Абрам принялся дергать себя за бороду. Он знал: у Адасы сохранилось жемчужное ожерелье, доставшееся ей от матери. Он мог бы заложить его не меньше чем за пятьсот гульденов, а потом выплатить проценты за три месяца вперед. За это время ему наверняка каким-то образом удастся его выкупить. Ведь он как-никак собирается — в кои-то веки — сделать настоящий бизнес. И очень важно не ударить лицом в грязь.
От Асы-Гешла Абрам отправился к Иде, на Свентокшискую. Прошло то время, когда Абрам ездил по городу в дрожках. Он сел в трамвай. Мастерская Иды и квартира по соседству находились на пятом этаже. Лифт не работал, и Абрам стал медленно подниматься по ступенькам, останавливаясь, чтобы отдышаться. Он закурил сигару и прислушался. Всех жильцов он знал наперечет — каждого ребенка, каждого мужчину, каждую шиксу. На втором этаже жил правительственный цензор книг на иврите. Абрам иногда перекидывался с ним словом. На третьем этаже жила престарелая польская графиня, она ходила на костылях с плюшевыми подушечками на подлокотниках. Абрам часто приветствовал ее, открывал ей дверь. Служанка графини однажды призналась Абраму, что забеременела. Абрам написал записку знакомому врачу, и девушке за тридцать злотых сделали аборт.

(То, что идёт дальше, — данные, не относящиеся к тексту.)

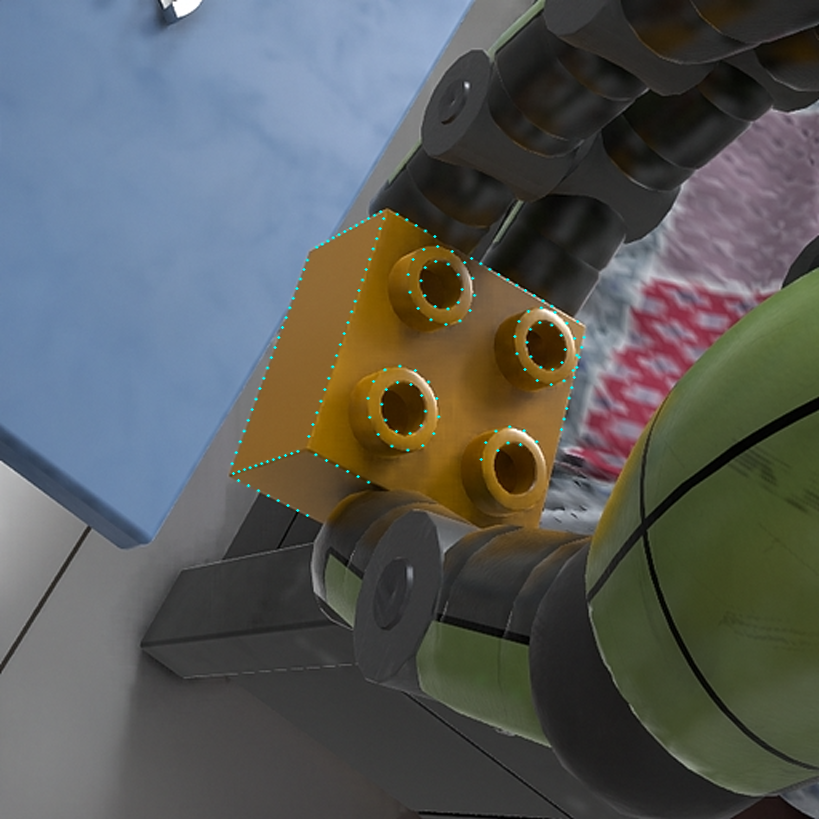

Сердце у Абрама было никудышное, зато слух отменный. Он слышал все, что происходило в доме. В верхней квартире играли на пианино. Это давал уроки музыки горбун, девочки ходили к нему со всего города. Вот закашлялся, сплюнул, стал сипло дышать астматик, администратор пан Владислав Гальперн. Где-то завывала пластинка с популярной песенкой.

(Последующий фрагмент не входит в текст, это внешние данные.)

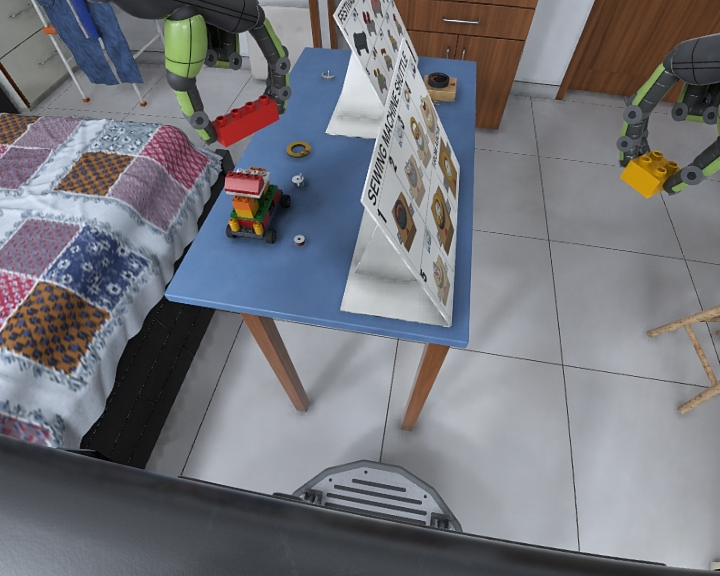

Абрам закрыл глаза. Он любил хорошую музыку и часто ходил на концерты. Но простые песенки, из тех, что мурлыкали себе под нос горничные или распевали уличные певцы, проникали ему в самую душу. Как же прекрасен мир! Как прелестны девушки! И как умно природа разделила год на лето, осень, зиму и весну! Как замечательно, что есть день и ночь, мужчины и женщины, птицы и лошади! Плохо на свете было только одно — смерть. Почему у него, у Абрама, должна быть грудная жаба? Что он будет делать долгими зимними ночами на кладбище в Генсье? И даже если и есть рай, к чему он ему? Варшавские улицы нужны ему куда больше, чем вся мудрость еврейского рая.
Абрам поднялся на последний этаж и открыл Идину дверь ключом. Ида, вероятно, спала. Он включил свет. На застекленной крыше лежал снег. На полу были разбросаны холсты, кисти, бумага, краски. На железной плите стояла кастрюля с непочищенной картошкой. На печной трубе сохли чулки. На стене висел старый портрет Абрама: чернобородый, со сверкающими глазами. Последнее время Ида редко ложилась с Абрамом в постель. Она вечно болела, вечно на все обижалась. На выставки еврейского искусства она свои картины посылать перестала. Молодость ее осталась позади. Ей было сильно за пятьдесят, а то и больше. Ее дочь — она жила в Берлине — сама уже стала матерью. Но огонь в крови горел у нее по-прежнему. Она продолжала устраивать сцены ревности. Никак не могла простить ему Ниночку. Абрам опустился на стул, выпустил изо рта кольца дыма и извлек из кармана жемчужное ожерелье, позаимствованное у Адасы. Он внимательно рассмотрел каждую жемчужину в отдельности. Интересно, работа старая? Даше оно досталось от ее матери, а ее матери, когда та выходила замуж, — от ее матери. Да, люди умирают, а вещи живут. Любому булыжнику на улице — миллионы лет.
В это время из спальни, в винного цвета халате поверх ночной рубашки и в домашних шлепанцах, вышла Ида. Седеющие волосы перевязаны на затылке лентой, лицо смазано кремом.
Абрам раскатисто рассмеялся:
— Еще ползаешь?
Ида вспыхнула:
— А ты хочешь, чтобы меня паралич хватил, да?